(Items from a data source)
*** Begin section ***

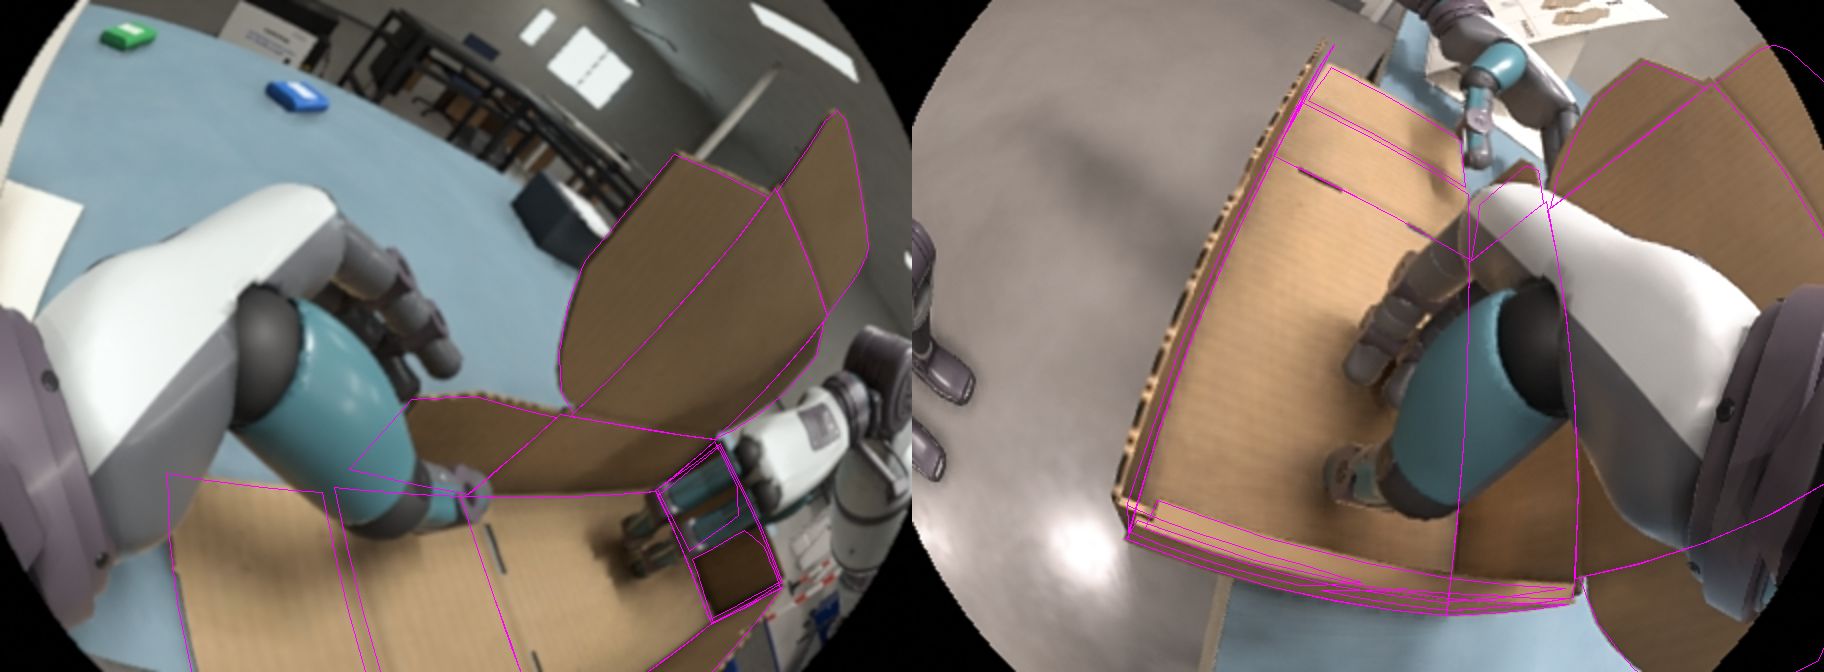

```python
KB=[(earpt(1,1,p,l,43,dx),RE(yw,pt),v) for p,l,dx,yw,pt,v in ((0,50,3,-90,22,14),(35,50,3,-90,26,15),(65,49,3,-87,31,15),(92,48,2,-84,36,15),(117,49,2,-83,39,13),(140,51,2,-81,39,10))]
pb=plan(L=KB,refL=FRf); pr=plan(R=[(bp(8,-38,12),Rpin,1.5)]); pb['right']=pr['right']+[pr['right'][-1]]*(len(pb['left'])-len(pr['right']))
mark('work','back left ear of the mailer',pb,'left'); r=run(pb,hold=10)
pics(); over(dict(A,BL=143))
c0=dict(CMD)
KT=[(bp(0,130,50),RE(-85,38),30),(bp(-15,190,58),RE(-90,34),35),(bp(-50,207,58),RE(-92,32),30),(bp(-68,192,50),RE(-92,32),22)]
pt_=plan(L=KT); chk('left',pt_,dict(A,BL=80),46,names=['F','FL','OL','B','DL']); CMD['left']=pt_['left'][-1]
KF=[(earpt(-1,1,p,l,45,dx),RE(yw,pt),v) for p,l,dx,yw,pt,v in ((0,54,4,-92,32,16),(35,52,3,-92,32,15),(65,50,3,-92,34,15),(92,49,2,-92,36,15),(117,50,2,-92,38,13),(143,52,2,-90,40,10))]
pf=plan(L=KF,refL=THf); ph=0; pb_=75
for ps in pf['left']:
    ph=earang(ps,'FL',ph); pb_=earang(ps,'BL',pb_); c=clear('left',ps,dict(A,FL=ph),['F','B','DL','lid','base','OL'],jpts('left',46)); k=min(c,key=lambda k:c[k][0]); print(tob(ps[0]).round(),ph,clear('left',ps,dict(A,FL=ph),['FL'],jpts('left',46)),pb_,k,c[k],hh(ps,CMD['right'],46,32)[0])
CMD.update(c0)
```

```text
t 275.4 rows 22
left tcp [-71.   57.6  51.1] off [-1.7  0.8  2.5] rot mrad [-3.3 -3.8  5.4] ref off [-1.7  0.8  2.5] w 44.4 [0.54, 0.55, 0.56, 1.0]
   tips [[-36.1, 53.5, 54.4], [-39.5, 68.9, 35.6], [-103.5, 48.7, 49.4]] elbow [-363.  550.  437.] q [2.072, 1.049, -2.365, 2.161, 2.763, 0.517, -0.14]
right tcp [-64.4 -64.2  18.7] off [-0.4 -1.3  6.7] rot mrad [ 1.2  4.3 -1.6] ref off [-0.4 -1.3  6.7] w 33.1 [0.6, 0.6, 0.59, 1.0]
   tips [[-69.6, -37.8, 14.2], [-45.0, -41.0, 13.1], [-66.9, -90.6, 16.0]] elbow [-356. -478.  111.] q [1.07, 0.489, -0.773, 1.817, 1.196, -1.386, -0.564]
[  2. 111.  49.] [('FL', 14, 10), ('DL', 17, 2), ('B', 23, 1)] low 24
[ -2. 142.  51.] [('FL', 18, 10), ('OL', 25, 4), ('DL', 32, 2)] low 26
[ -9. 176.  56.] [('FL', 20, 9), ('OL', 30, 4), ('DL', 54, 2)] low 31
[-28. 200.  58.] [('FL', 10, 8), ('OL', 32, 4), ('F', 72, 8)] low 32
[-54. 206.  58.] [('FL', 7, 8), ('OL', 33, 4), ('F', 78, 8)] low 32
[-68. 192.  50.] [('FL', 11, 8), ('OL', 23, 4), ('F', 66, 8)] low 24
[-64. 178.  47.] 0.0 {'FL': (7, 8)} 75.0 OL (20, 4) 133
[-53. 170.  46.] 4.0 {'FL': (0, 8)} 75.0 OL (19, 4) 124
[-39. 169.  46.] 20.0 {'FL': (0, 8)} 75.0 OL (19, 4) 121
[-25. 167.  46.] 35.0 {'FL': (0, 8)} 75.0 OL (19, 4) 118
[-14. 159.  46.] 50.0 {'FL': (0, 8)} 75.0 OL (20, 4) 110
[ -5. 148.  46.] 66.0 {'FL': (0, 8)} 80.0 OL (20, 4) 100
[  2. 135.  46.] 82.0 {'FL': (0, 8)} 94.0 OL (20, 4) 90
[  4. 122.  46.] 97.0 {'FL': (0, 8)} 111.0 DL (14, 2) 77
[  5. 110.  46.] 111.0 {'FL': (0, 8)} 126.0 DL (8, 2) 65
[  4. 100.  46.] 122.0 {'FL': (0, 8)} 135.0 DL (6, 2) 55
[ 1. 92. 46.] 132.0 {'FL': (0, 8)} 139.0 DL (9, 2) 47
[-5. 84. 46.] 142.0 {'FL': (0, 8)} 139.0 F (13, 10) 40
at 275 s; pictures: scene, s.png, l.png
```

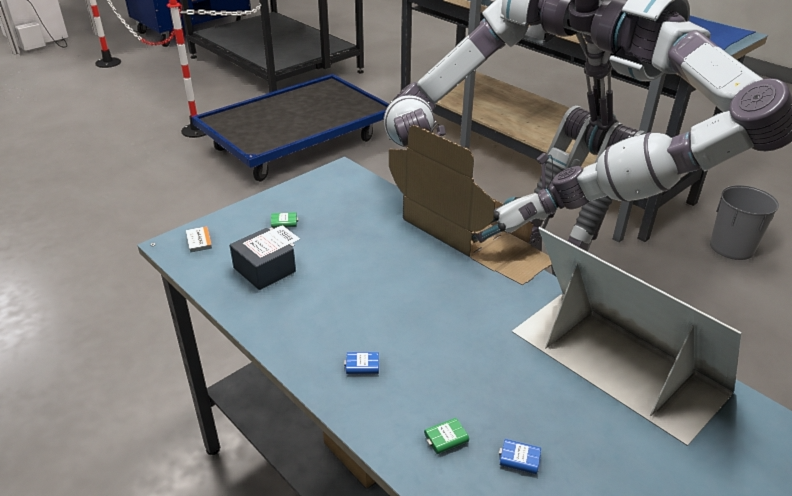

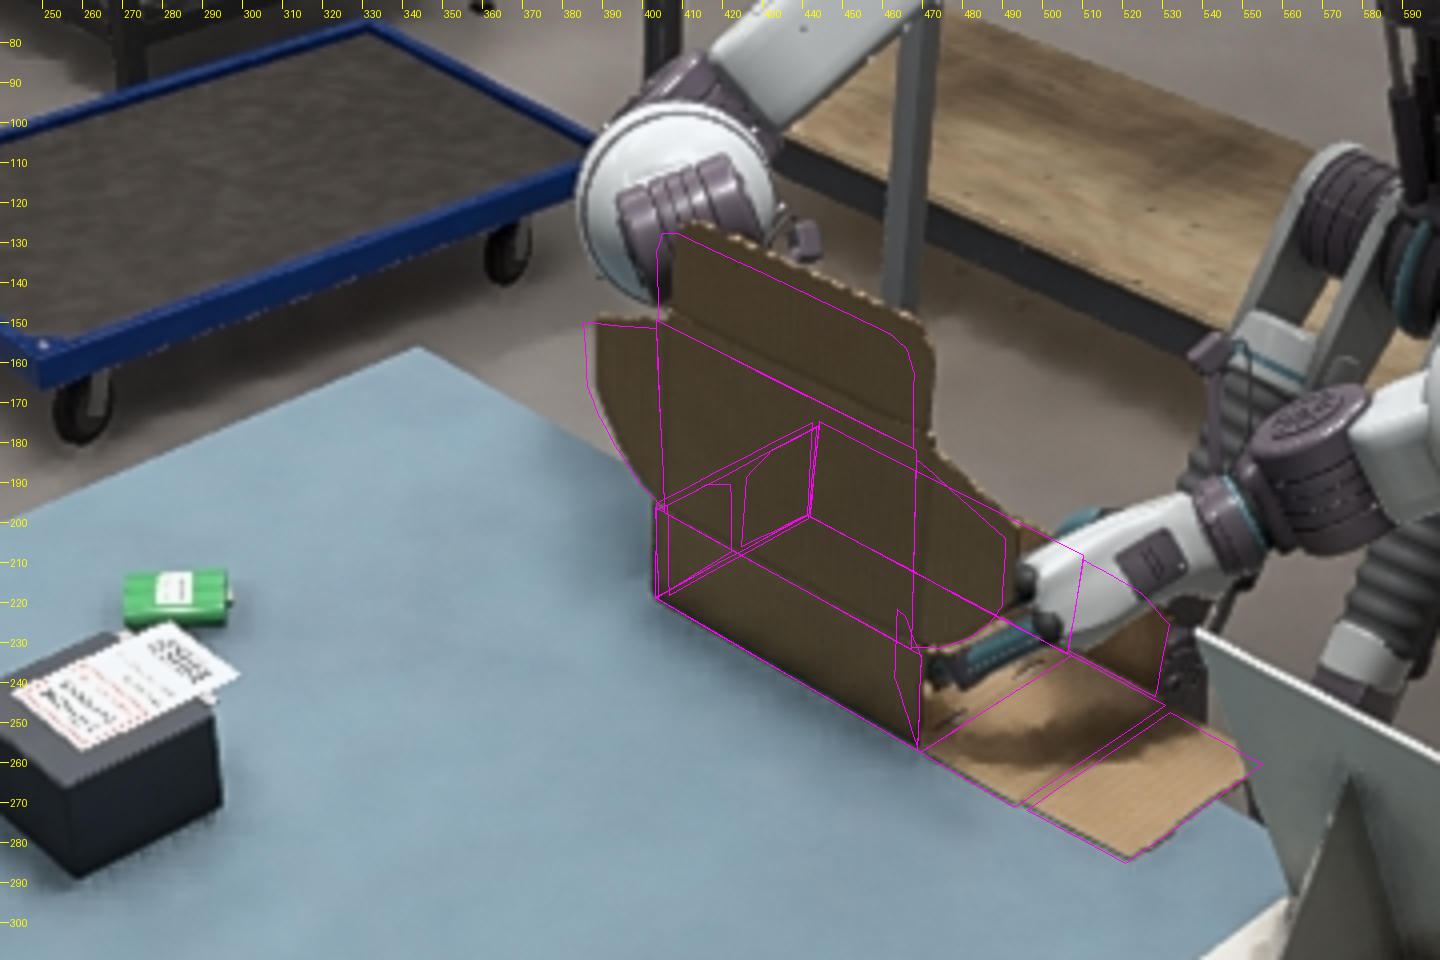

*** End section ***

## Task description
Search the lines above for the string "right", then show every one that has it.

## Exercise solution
pb=plan(L=KB,refL=FRf); pr=plan(R=[(bp(8,-38,12),Rpin,1.5)]); pb['right']=pr['right']+[pr['right'][-1]]*(len(pb['left'])-len(pr['right']))
    ph=earang(ps,'FL',ph); pb_=earang(ps,'BL',pb_); c=clear('left',ps,dict(A,FL=ph),['F','B','DL','lid','base','OL'],jpts('left',46)); k=min(c,key=lambda k:c[k][0]); print(tob(ps[0]).round(),ph,clear('left',ps,dict(A,FL=ph),['FL'],jpts('left',46)),pb_,k,c[k],hh(ps,CMD['right'],46,32)[0])
right tcp [-64.4 -64.2  18.7] off [-0.4 -1.3  6.7] rot mrad [ 1.2  4.3 -1.6] ref off [-0.4 -1.3  6.7] w 33.1 [0.6, 0.6, 0.59, 1.0]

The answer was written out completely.